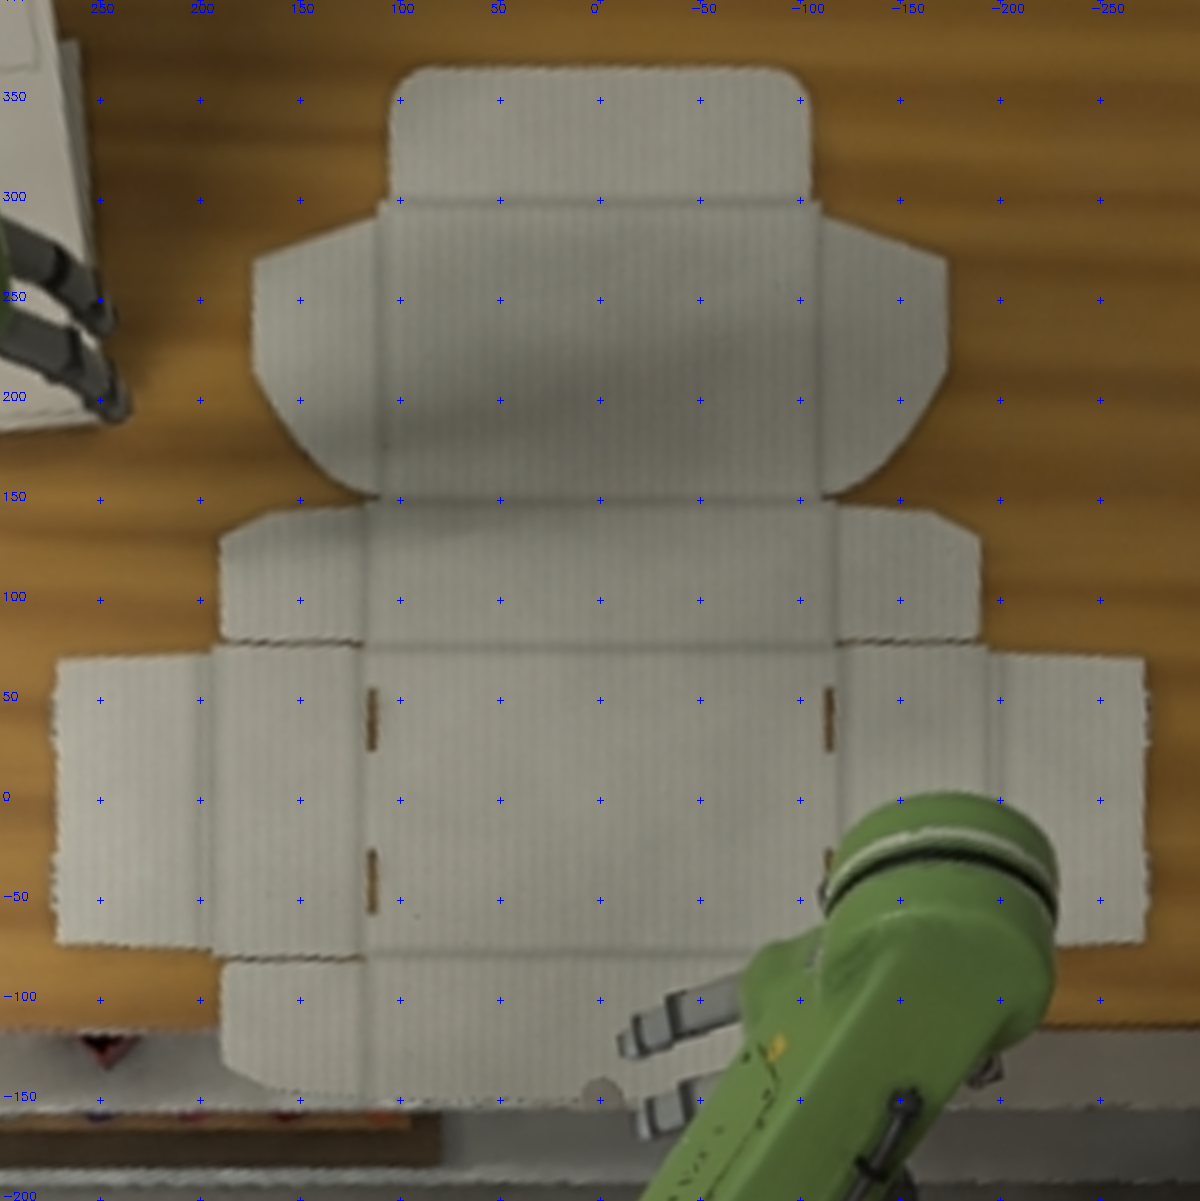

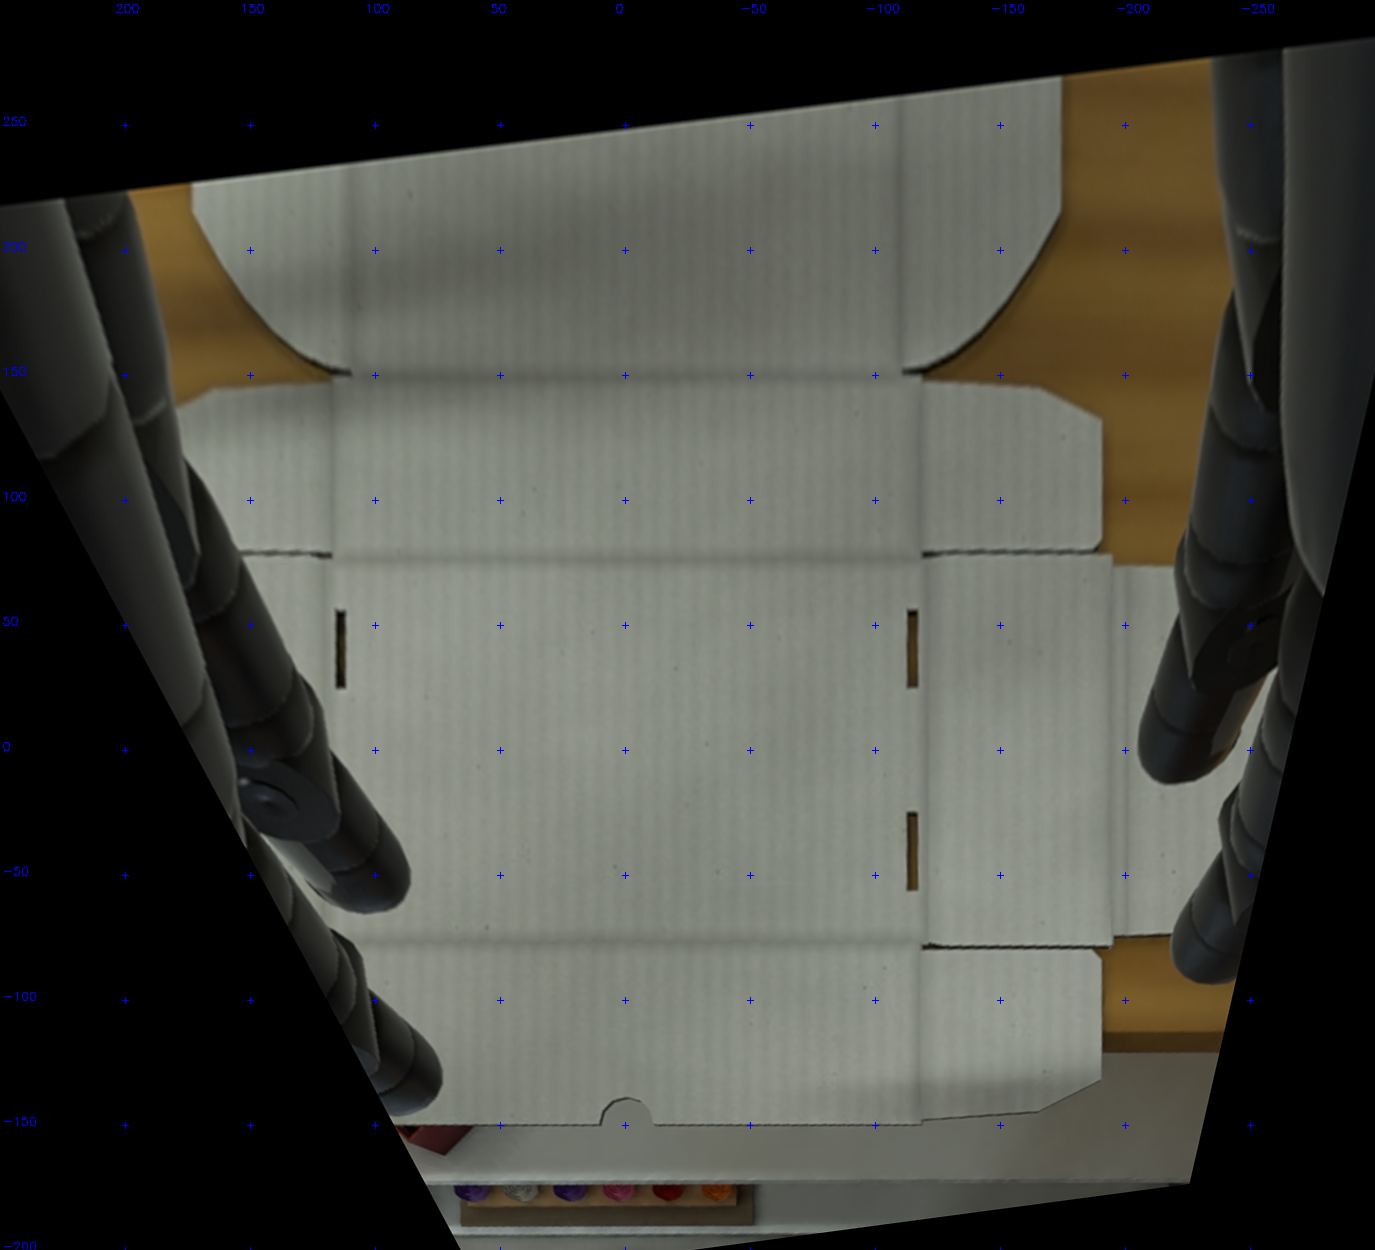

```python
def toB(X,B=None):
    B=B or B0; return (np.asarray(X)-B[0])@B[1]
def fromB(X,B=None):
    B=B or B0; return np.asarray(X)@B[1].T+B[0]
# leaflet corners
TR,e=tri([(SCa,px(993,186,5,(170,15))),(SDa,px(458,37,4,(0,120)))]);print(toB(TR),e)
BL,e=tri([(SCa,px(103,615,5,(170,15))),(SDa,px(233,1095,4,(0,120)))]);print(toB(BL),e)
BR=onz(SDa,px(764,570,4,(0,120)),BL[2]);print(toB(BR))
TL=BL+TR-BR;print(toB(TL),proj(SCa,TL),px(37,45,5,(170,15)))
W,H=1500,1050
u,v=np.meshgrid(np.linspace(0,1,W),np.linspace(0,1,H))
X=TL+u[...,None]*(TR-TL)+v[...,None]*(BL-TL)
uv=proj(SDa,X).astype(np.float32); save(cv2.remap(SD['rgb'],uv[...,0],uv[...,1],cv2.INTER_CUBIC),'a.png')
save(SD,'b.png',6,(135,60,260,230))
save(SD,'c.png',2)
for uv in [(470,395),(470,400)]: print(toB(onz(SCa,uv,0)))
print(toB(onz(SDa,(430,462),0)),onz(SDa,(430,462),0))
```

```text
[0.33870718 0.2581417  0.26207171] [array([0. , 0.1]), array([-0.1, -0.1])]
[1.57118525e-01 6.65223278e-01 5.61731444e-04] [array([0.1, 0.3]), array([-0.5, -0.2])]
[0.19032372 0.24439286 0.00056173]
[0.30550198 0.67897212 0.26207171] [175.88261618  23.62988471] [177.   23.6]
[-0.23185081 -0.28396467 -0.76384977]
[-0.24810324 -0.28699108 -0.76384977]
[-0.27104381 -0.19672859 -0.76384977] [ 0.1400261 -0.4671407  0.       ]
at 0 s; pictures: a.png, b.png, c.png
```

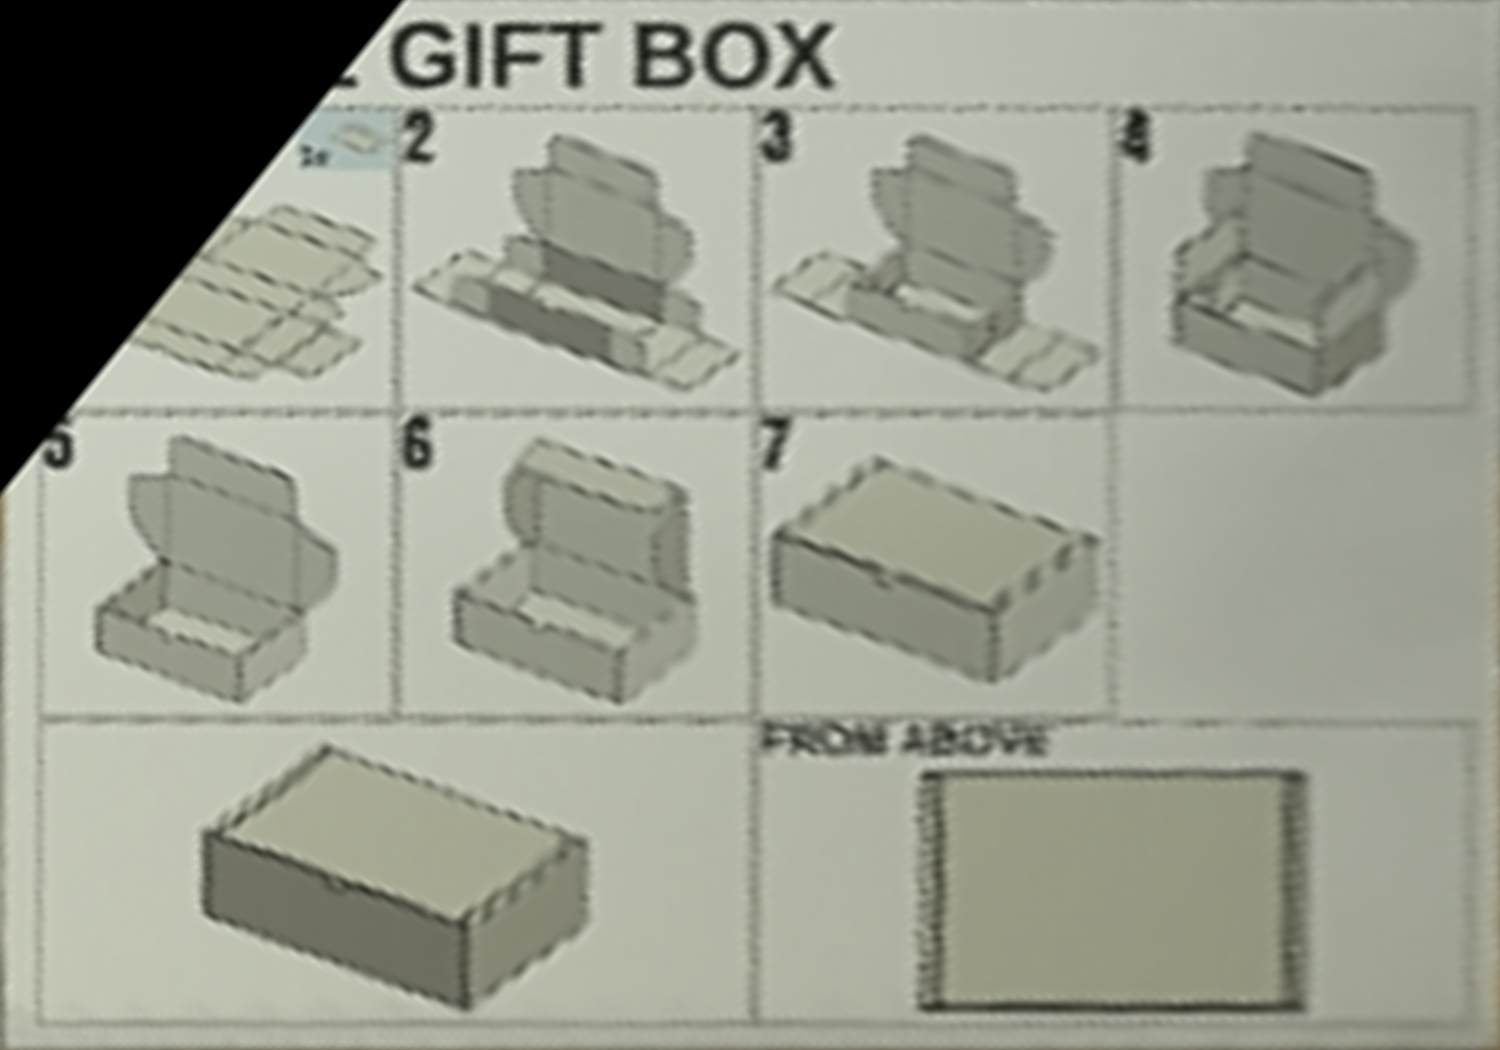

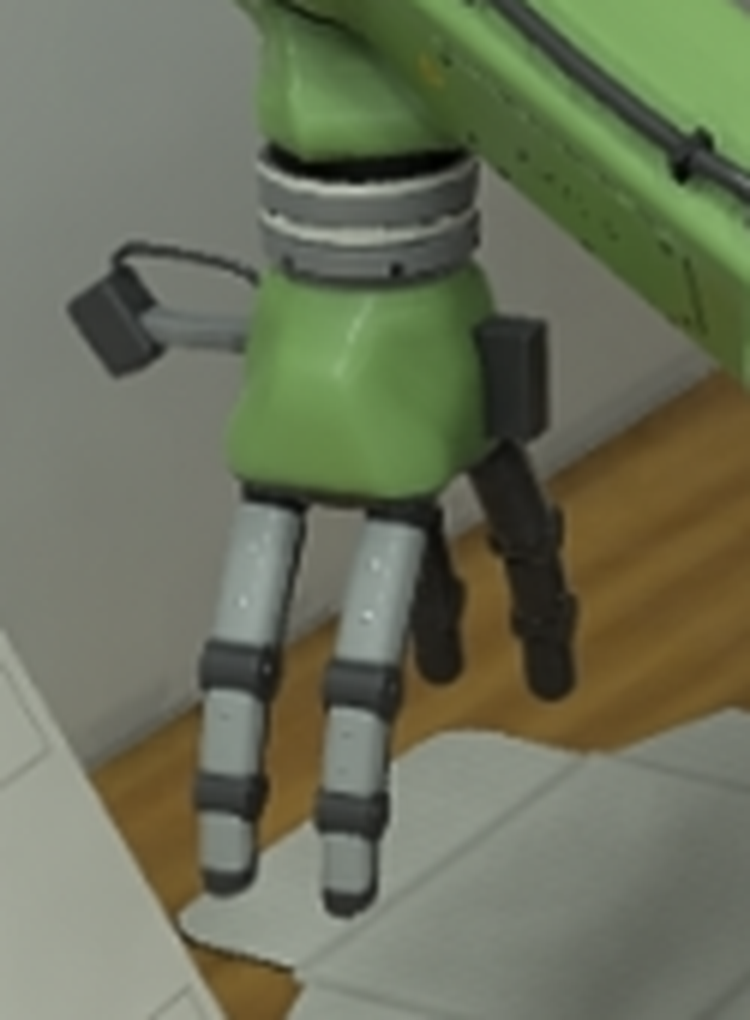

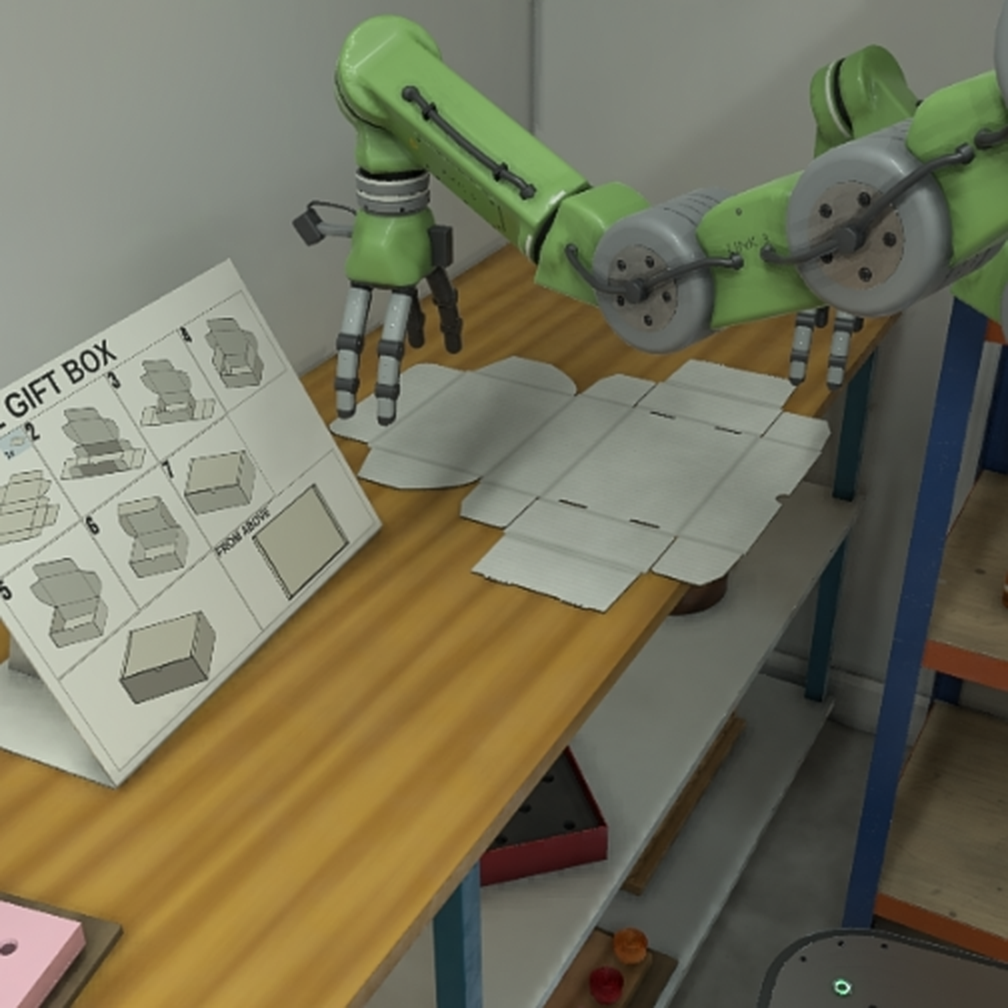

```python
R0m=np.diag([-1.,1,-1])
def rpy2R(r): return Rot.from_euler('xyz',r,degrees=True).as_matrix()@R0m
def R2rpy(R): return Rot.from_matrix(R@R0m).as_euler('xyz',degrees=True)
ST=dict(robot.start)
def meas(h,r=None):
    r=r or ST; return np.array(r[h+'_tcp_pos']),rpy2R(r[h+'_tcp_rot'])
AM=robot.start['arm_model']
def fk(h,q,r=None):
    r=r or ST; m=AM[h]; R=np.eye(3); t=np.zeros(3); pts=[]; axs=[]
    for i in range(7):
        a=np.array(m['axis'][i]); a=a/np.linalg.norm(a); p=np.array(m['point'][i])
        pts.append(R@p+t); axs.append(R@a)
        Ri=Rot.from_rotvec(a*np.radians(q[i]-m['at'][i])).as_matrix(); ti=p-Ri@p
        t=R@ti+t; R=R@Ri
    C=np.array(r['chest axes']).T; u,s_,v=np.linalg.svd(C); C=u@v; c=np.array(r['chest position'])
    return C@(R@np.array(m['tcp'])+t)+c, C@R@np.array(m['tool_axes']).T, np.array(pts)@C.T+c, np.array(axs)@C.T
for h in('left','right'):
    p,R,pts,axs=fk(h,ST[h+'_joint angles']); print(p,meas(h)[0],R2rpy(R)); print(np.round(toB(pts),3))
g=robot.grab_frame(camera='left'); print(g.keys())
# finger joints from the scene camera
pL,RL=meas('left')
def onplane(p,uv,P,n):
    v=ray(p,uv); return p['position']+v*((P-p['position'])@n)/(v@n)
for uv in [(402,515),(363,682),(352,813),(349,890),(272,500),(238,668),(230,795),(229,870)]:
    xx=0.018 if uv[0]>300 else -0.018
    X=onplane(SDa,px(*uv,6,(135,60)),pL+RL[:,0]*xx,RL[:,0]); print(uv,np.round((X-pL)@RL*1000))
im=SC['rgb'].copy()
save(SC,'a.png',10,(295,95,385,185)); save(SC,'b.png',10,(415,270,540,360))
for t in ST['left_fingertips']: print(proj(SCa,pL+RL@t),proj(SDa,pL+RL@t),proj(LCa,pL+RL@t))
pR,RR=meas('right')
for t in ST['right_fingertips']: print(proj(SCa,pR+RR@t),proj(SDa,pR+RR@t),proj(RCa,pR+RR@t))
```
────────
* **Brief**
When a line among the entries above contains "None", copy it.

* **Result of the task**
def toB(X,B=None):
def fromB(X,B=None):
X=TL+u[...,None]*(TR-TL)+v[...,None]*(BL-TL)
def meas(h,r=None):
def fk(h,q,r=None):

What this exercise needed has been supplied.